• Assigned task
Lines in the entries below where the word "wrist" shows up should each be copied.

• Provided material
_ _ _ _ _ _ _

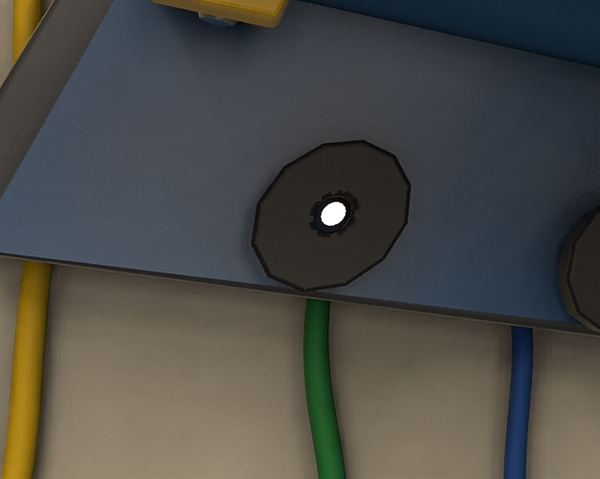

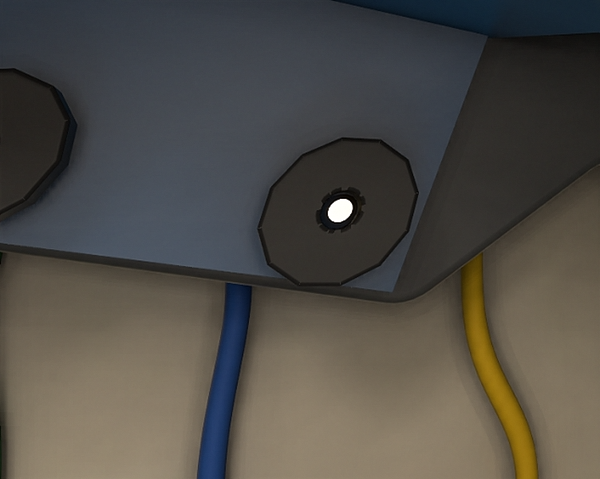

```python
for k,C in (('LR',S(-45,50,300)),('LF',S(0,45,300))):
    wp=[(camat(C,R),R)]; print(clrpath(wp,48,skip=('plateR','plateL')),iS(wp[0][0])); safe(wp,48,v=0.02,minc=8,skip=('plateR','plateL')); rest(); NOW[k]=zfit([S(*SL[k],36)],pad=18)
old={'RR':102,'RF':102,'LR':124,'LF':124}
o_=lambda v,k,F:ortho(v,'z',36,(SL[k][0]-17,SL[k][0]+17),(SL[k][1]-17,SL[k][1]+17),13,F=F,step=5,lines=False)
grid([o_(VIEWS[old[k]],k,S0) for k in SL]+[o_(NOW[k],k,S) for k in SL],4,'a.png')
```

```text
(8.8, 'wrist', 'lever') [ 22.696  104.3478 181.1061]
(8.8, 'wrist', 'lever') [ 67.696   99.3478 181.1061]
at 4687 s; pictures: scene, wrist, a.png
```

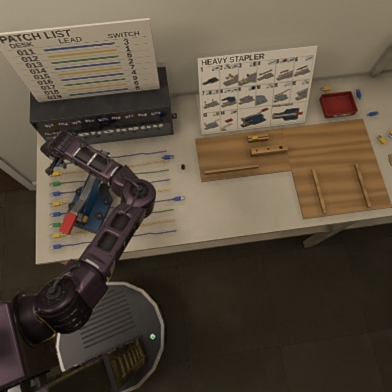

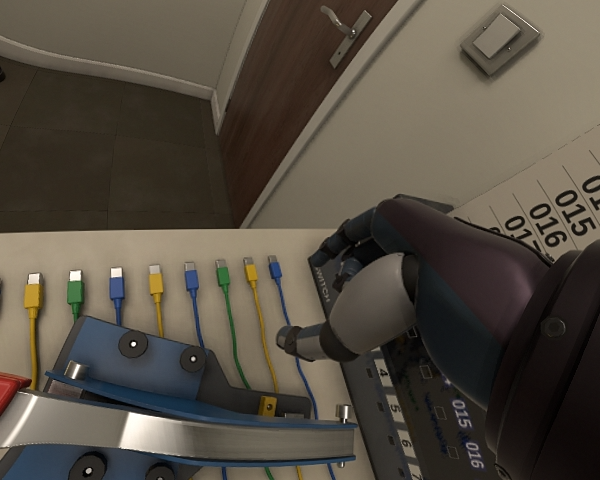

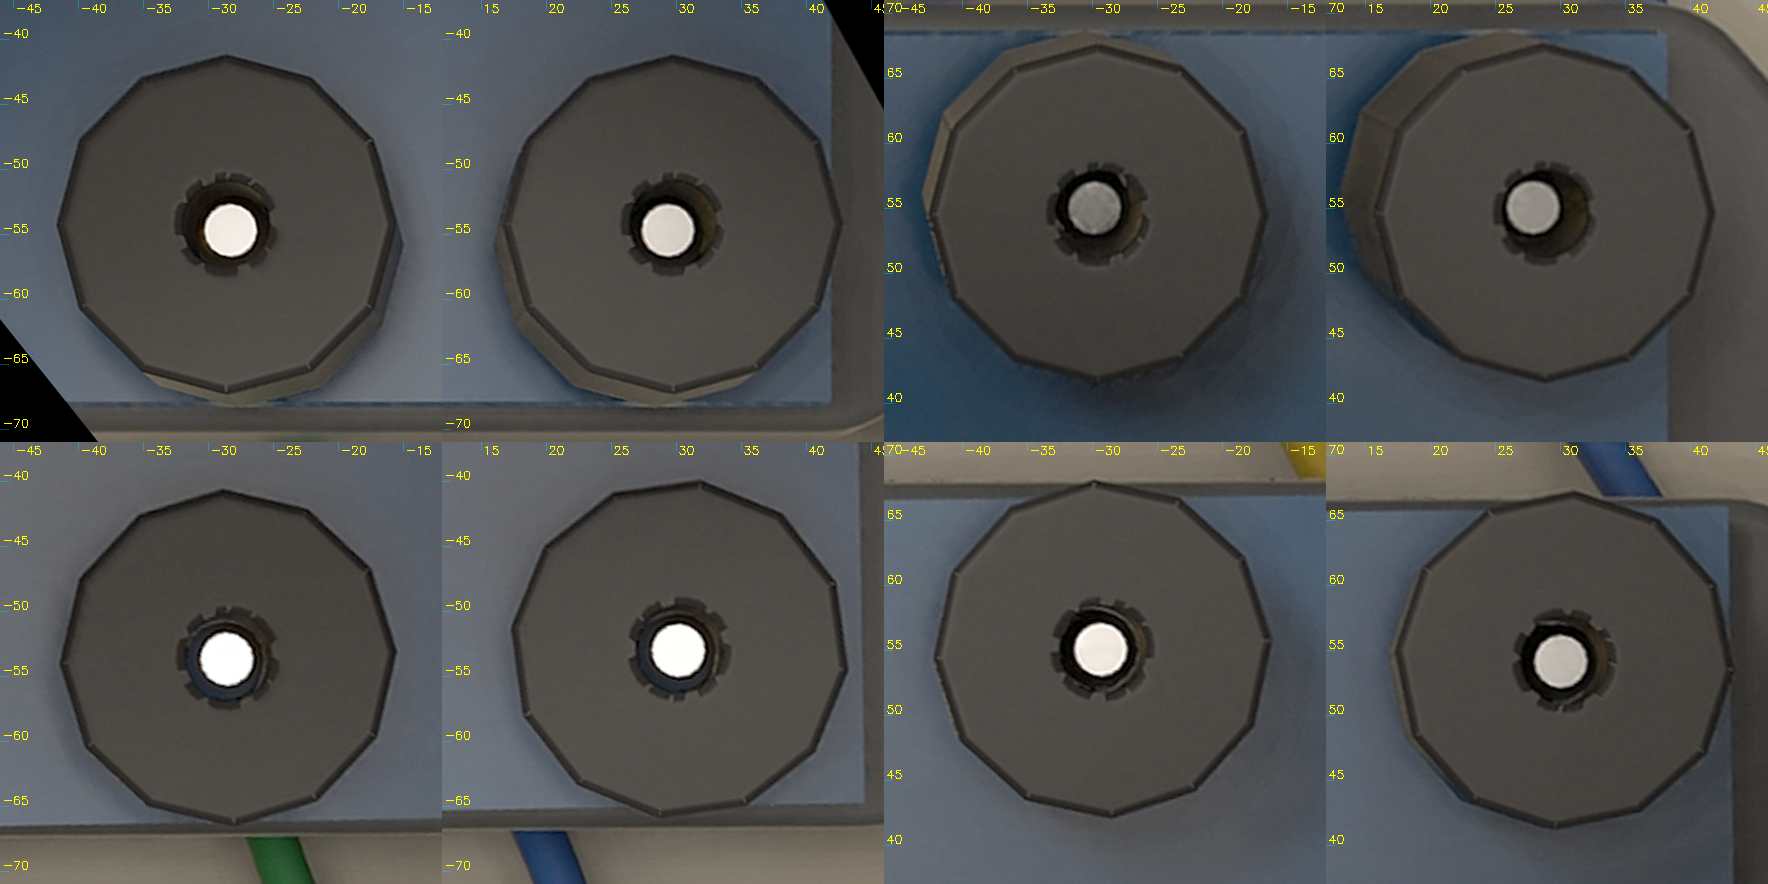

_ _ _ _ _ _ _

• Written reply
(8.8, 'wrist', 'lever') [ 22.696  104.3478 181.1061]
(8.8, 'wrist', 'lever') [ 67.696   99.3478 181.1061]
at 4687 s; pictures: scene, wrist, a.png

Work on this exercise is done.